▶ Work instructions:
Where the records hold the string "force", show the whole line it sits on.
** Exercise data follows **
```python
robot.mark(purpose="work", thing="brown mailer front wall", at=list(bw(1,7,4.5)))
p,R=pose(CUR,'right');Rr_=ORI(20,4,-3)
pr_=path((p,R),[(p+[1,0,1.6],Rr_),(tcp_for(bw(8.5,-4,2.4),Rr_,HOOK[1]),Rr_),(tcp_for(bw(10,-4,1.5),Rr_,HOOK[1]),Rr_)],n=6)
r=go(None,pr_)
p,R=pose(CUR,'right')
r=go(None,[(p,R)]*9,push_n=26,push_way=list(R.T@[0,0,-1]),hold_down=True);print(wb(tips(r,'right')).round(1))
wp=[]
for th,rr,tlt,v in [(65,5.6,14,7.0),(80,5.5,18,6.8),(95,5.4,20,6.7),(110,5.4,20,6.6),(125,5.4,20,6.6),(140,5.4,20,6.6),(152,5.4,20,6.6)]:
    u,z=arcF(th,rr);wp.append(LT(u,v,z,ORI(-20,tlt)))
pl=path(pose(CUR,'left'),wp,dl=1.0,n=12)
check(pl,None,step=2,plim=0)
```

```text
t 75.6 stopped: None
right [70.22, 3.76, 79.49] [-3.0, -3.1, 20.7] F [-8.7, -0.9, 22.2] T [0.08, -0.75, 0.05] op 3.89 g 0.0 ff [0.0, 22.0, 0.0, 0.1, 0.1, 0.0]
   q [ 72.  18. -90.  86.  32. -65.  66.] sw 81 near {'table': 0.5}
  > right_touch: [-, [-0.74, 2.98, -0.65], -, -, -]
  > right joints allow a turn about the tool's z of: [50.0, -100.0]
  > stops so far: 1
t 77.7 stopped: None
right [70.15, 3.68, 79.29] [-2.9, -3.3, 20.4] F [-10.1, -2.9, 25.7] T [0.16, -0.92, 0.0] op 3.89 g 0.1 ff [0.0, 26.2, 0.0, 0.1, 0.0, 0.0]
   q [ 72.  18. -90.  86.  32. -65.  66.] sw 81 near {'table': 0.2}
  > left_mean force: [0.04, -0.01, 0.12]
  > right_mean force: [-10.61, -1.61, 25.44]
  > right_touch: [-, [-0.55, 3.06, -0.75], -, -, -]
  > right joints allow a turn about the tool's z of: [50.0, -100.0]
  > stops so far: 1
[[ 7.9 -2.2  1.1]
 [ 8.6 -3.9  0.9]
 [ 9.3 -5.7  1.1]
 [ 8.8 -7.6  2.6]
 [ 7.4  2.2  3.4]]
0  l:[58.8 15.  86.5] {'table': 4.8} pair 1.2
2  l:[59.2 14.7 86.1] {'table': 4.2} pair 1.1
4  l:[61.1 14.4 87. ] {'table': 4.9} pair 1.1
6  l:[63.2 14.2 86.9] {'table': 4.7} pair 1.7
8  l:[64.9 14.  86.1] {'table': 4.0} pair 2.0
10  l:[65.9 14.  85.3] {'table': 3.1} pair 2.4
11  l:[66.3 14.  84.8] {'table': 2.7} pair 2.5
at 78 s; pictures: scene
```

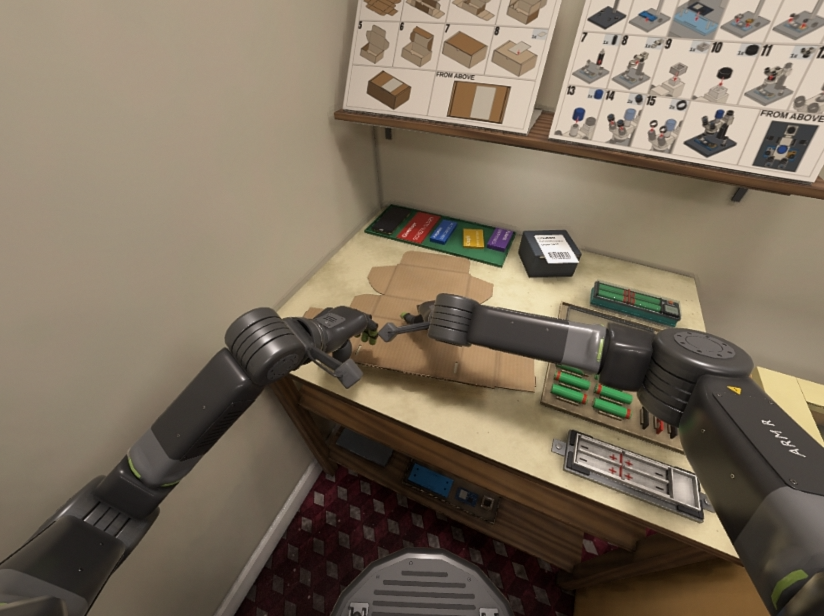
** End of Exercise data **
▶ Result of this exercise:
  > left_mean force: [0.04, -0.01, 0.12]
  > right_mean force: [-10.61, -1.61, 25.44]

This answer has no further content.